Religion
- Affiliation: Theravada

Location
- Location: P.O. Box 898, Entebbe, Uganda
- Country: Uganda

Architecture
- Founder: Venerable Buddharakkhita
- Completed: 10 April 2005

Website
- Uganda Buddhist Centre

= The Uganda Buddhist Centre =

Buddhist temple in Entebbe, Uganda

The Uganda Buddhist Centre is a Buddhist temple located Off-Entebbe Road, Bulega, Garuga, Katabi Town Council on Entebbe road, P.O. Box 898, Entebbe, Uganda.

==Organization ==
The leader and resident monk of the temple is veneterable Bhante Bhikkhu Buddharakkhita. The temple is affiliated with the Theravada tradition. Adherents are composed of mostly Ugandans and people of Asian descent (including Thais, Burmese and Sri Lankans).

==History==
The Uganda Buddhist Centre (UBC) was founded by Venerable Bhante Buddharakkhita, Ph.D., who is a Ugandan by nationality and is the first Buddhist monk in Uganda to introduce Buddhism into the country on April 10, 2005.

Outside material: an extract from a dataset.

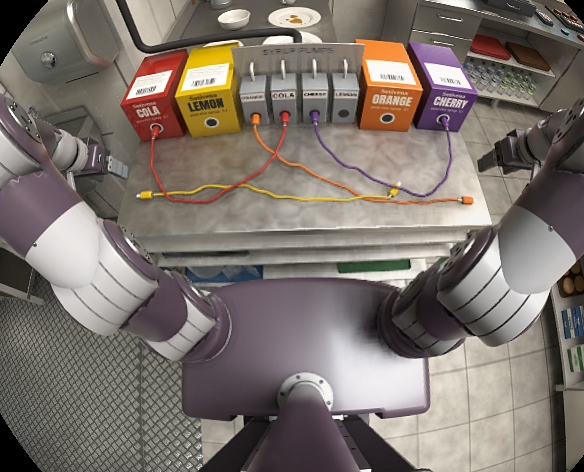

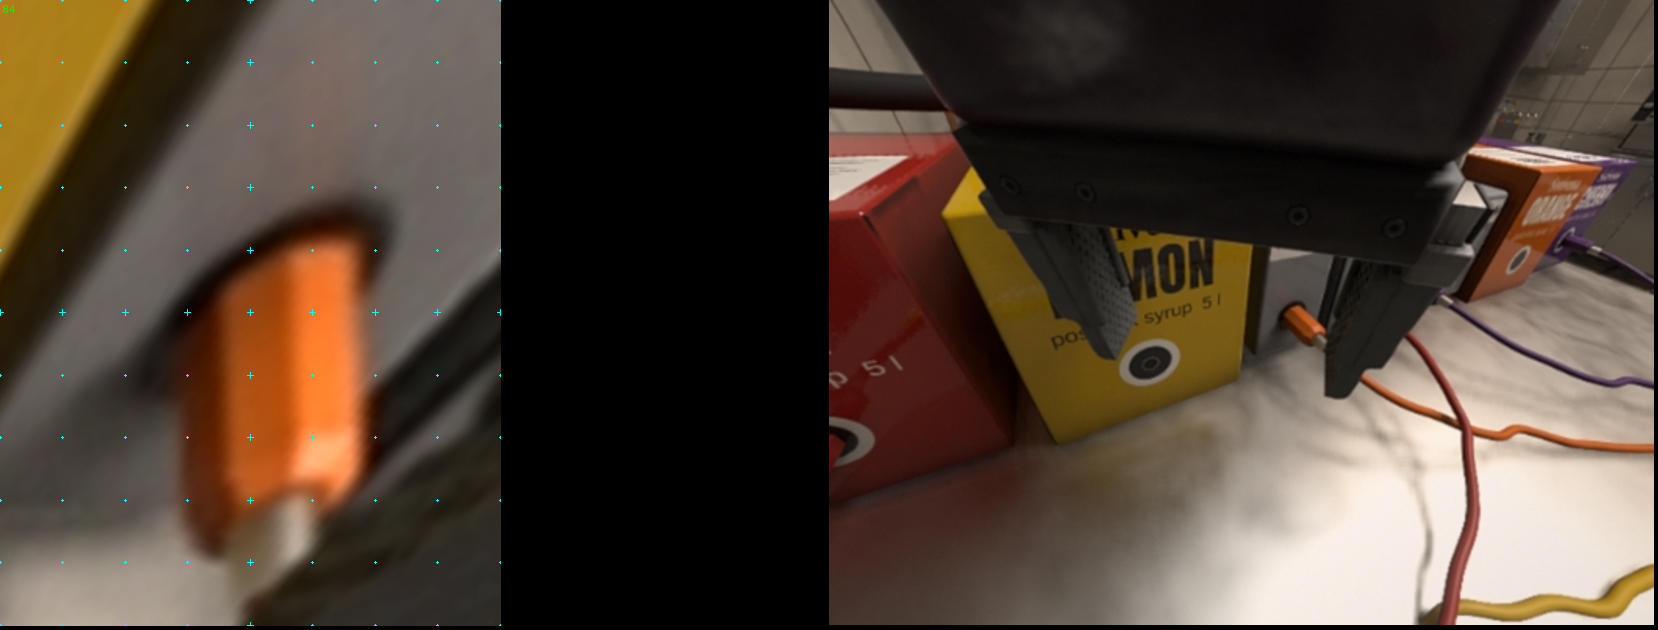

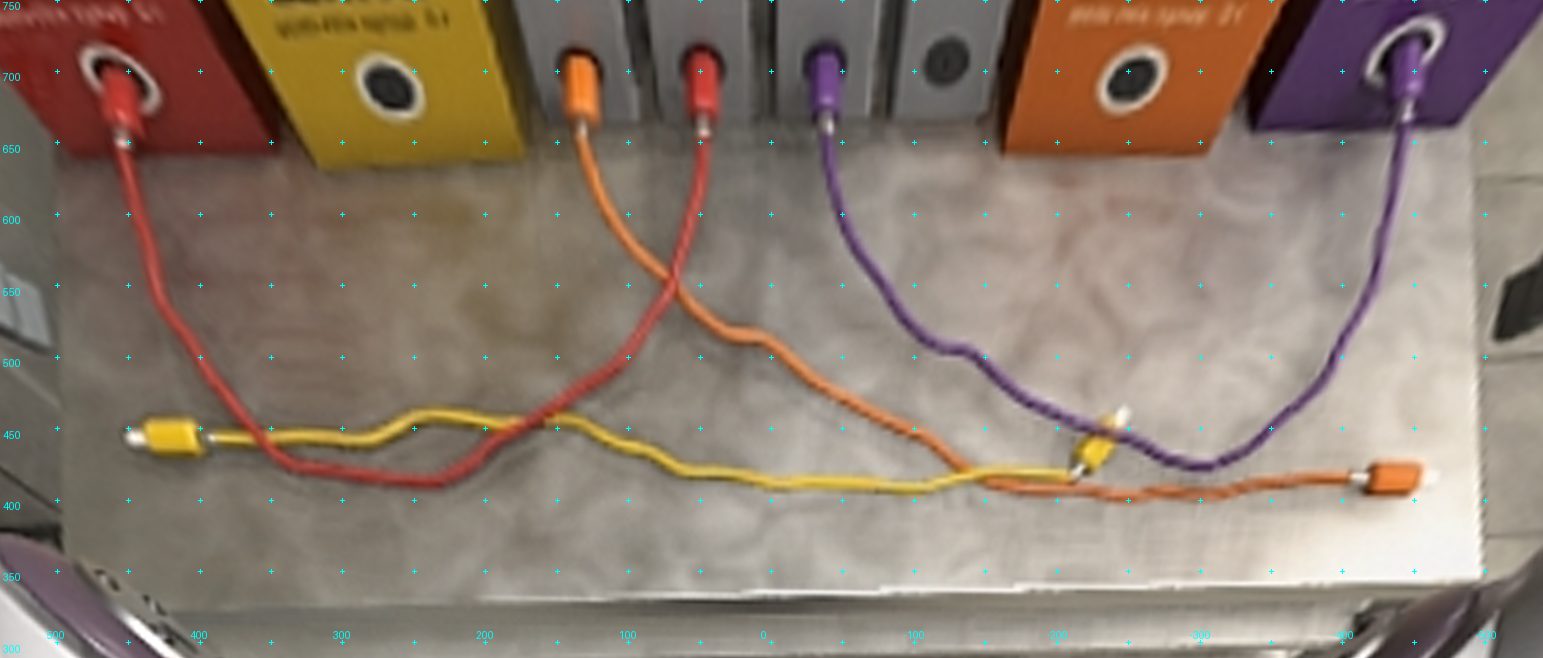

The Uganda Buddhist Centre is the first Buddhist Centre in Uganda. It is located on two acres of land at Bulega, Garuga, Entebbe (about 5 km off Kampala-Entebbe main road). The center is open to all people who wish to cultivate peace, harmony, and happiness.

In 2022, the UBD opened the primary school to provide free education to the children in the community; it is also considered the first Buddhist school in Africa.

==Mission ==
Mission

The Uganda Buddhist Centre aims to create an enduring home for the preservation and transmission of the Buddha's teachings by venerable and respectful teachers or masters established in Dhamma, and to continue to develop a landmark of Buddhist culture and teaching in Uganda and Africa as a whole.